This study states that With the expanding application of endovascular technology, the need to deploy into zone 0 has been encountered on occasion. This study evaluated the outcomes of great vessel debranching (GVD) as a method of extending proximal landing zone to facilitate thoracic endovascular aortic repair (TEVAR).

A single-center retrospective review of all patients who underwent GVD followed by TEVAR between May 2013 and May 2020 was conducted. The primary outcome was primary patency of all targeted vessels, with mortality as a secondary outcome.

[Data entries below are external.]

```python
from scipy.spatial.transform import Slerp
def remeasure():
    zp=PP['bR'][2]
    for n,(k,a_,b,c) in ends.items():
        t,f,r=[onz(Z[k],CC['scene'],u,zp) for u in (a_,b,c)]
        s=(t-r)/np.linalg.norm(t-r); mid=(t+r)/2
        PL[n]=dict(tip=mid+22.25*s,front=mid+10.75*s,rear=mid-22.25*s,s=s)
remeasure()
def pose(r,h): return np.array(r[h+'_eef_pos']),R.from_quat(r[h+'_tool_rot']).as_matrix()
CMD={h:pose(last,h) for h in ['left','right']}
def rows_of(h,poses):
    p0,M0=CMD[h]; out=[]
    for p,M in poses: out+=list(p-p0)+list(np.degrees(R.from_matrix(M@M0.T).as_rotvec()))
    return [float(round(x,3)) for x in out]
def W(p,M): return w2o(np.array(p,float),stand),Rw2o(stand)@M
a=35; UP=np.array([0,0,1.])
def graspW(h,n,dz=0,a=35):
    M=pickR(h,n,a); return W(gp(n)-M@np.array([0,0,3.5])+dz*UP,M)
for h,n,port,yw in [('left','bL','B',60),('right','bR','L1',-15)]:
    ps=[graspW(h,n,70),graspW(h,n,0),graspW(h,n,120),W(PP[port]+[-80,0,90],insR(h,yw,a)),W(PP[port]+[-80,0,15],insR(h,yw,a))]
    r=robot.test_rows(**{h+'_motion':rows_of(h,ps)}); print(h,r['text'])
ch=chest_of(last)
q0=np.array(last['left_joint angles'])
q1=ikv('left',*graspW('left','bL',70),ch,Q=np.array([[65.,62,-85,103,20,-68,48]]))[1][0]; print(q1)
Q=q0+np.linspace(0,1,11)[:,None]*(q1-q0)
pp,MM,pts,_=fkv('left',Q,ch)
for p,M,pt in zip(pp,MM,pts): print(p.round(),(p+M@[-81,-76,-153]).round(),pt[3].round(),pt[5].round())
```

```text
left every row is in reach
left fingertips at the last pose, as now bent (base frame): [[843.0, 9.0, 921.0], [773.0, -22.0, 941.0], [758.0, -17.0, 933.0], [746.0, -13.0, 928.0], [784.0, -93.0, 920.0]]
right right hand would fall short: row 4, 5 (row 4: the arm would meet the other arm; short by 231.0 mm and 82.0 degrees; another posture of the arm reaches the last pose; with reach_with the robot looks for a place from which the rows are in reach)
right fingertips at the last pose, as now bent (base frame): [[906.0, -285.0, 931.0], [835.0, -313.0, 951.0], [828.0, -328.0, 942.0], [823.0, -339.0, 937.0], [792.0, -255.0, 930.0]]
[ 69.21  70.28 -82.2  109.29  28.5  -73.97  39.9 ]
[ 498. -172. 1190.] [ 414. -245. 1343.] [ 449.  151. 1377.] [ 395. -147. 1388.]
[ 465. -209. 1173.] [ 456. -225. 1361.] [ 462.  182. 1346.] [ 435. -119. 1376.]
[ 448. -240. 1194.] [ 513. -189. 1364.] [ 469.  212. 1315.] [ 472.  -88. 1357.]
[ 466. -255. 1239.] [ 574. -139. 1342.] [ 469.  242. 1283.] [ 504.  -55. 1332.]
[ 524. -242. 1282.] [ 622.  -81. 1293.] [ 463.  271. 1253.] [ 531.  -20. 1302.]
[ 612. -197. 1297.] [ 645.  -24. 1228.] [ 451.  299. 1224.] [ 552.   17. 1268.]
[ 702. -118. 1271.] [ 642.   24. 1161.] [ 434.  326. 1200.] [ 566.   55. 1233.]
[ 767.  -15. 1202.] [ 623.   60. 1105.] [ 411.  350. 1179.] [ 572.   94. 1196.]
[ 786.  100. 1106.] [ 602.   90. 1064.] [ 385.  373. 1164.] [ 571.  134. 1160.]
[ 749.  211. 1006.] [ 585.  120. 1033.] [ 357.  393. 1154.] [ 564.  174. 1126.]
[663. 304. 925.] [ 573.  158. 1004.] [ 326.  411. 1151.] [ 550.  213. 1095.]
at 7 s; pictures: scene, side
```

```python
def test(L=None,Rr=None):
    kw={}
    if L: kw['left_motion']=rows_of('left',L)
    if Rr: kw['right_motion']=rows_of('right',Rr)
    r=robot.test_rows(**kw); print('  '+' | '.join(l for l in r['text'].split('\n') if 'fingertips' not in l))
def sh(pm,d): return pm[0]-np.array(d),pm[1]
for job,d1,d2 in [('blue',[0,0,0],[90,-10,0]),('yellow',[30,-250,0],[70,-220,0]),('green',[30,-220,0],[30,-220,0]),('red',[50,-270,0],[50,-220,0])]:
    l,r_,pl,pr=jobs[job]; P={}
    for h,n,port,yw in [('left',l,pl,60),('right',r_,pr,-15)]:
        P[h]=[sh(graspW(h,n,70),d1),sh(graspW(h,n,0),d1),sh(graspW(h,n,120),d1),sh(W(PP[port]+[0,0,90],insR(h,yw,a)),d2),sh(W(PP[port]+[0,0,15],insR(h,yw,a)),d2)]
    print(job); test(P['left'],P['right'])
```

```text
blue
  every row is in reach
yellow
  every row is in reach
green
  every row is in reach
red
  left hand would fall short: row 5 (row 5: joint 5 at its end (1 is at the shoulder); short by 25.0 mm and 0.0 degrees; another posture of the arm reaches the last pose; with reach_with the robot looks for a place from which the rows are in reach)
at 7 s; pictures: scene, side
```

Kaplan-Meier analysis was used to account for censoring in estimates of mortality and primary patency.There were 38 patients (20 men; mean age, 65 ± 14 years) who underwent GVD, with 110 vessels revascularized (38 innominate, 37 left common carotid, and 35 left subclavian; Table). Indications for TEVAR were type A dissection in 16 patients, type B dissection with aneurysmal degeneration in 12, thoracic aneurysm in 9, and perforated aortic ulcer in 1. Median duration between GVD and TEVAR was 38 days. Mean follow-up was 1.5 ± 1.8 years. Perioperative mortality, stroke, and paraplegia rates were 5.3%, 5.3%, and 2.6%, respectively. During the perioperative period, three endoleaks were identified, two of which required reintervention.